Which both cracks me up and impresses me a little bit.
It cracks me up that "they" provide a virtual arena where gamers from around the globe unite and proceed to gun each other down by the thousands BUT they draw the line at a kid using the word shit in his Bio.
However, it impresses me that "they" actually do some sort of monitoring of content and are willing to take "appropriate" (??) disciplinary action when the need arises.
...anyway
I thought it was kinda funny.
I'll have to advise The Boy to clean up his potty mouth.
It's unbecoming ;)
5 comments:
Awesome bolg! I too am a mom of two wonderful gamers.
Thanks for sharing
Sarah V
Just be thankful he's not a brony!
As the Mother of 3 boys.. all play video games (although Mass is still on Mario and Luigi stuff), I can tell you that they do play less as they get older. When my boys were J's age they played ALL the time as well.
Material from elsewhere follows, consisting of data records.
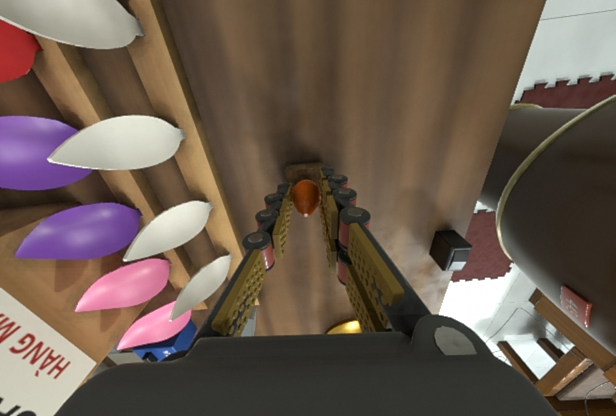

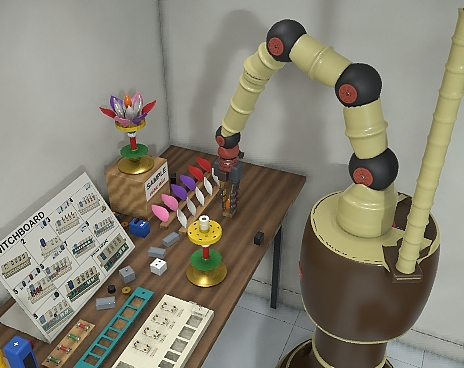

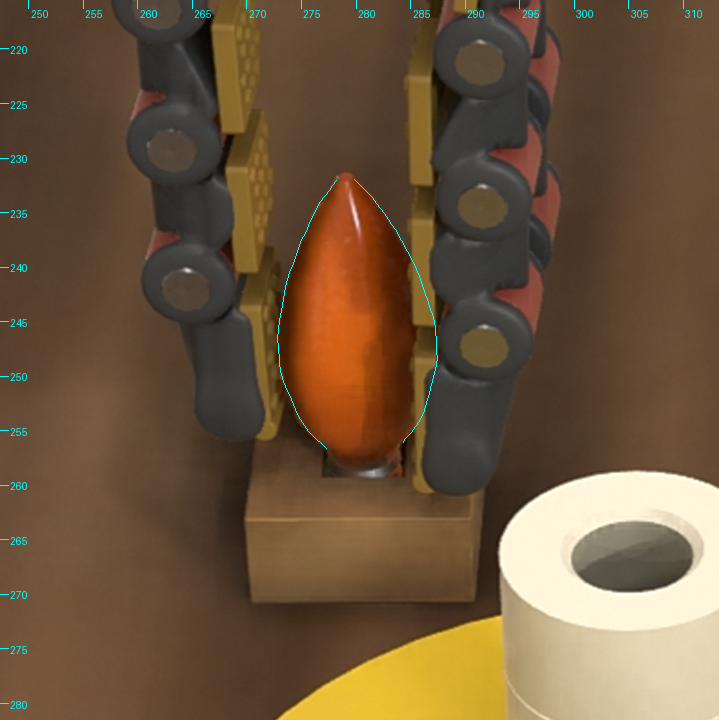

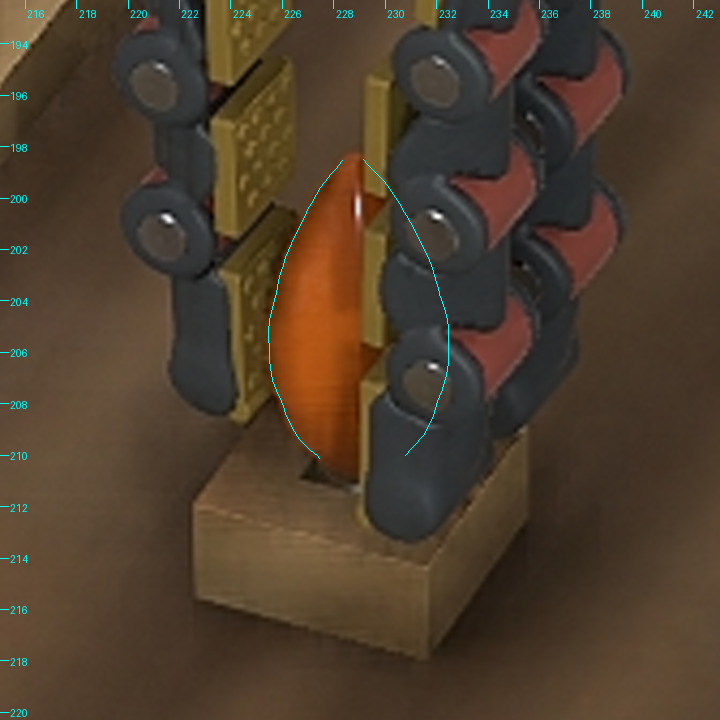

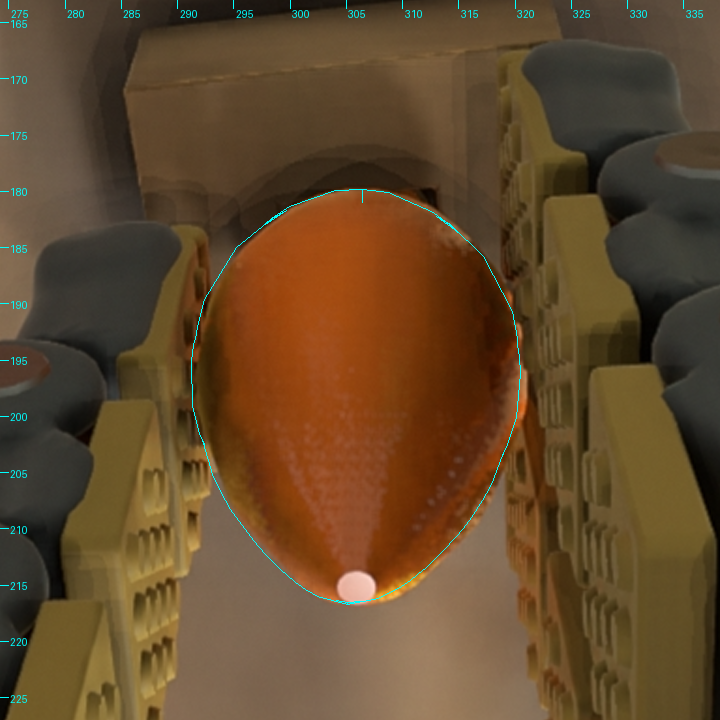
They are now 18 and 19 and probably only play a few times a week.
I struggled with the same issues but unless you're going to ban the unit in your home and do away with all play, this is what you're going to have to deal with.
If it's any consolation, neither of my boys have (yet), killed anyone in real life. I did worry that it would skew their grip on reality but it hasn't.
The thing that still bothers me are the conversations they have with their team mates (usually friends) while playing. Calling each other terrible names and liberal sprinklings of the "F-word" are not cool with me and I'm always telling them to stop that.,
Of course no one listens. ;)
Anyhow, you're doing fine. It's all just part of the crazy ass world we're now living in.
((Hugs))
Laura
P.S. I lol'd at the text message congrats you sent. ;p
No shit! ;-)
My son was quiet a gamer - about 14 he pleaded for us to allow him a game that was "older", my wife did get it for him but was a bit concerned. Actually credit to him he told her it freaked him out - they part ex'd it in for something else and he didn't loose too much on the deal.
Btw - he has turned out all right nearly 10 years on now.
Sarah-Thanks for stopping by!!
B4- I am afraid of clicking on that link...so I'm not gonna and I'll just be thankful he's not a brony sight unseen
Laura - Thanks for the Gamer Mum Support. Hopefully my gamer will fare as well as yours have. Fingers crossed!!
Furtheron - Your Gamer + Laura's 2 Gamers = Hope for my Gamer!! Thanks!!